Кто-то прошёл в райком. Двое разговаривали о срыве заготовок, третий сопел за ними и нёс тяжело раздутый портфель. Вышла из райкома какая-то женщина – Глеб, и не вглядываясь, узнал, что это – не Надя. Плеяды уже высоко поднялись, заметно повернулся Лебедь. Ночь набиралась холодком. Враждебно шумели райкомовские дубы над головой. Осеннего пальто не было у Глеба, сразу – затасканная шуба, теперь бы неприличная для учителя. Он поднял воротник пиджака и усиленно ходил по цементированной дорожке перед райкомом.
Но выбор надо же было, чёрт возьми, сделать! И Глеб – поколебался и выбрал Надю, ещё на раннем курсе, отчасти и за Надину игру на рояле. Стал ухаживать – и не замечал, что весь пыл их вечерних встреч исходил от него одного. Что, при летних расставаниях, в каникулярные месяцы, на три-четыре подряд восторженных его письма она иногда отвечала одной сдержанной открыткой – то ли считала так нужным по тактике влюбления?
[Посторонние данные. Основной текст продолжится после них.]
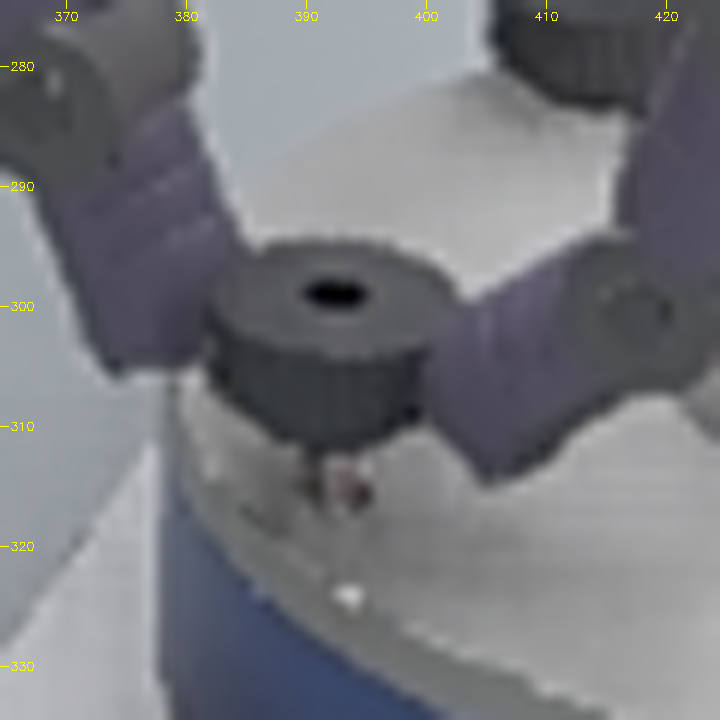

Что Надя – всего лишь удовлетворённо принимала ухаживания Глеба, – но только до чётко обозначенного рубежа, никогда не давая его переходить и сама не переходя, в полном равновесии чувств.
Однако Глеб не удивлялся тому и не вникал: наверно, для девушки это и естественно. Единожды он выбрал себе объект восхищения и уже не сдерживал выражений восторга, оставался безоглядно верен. Оглядываться, каковы и как другие девушки, – он считал бы непорядочным.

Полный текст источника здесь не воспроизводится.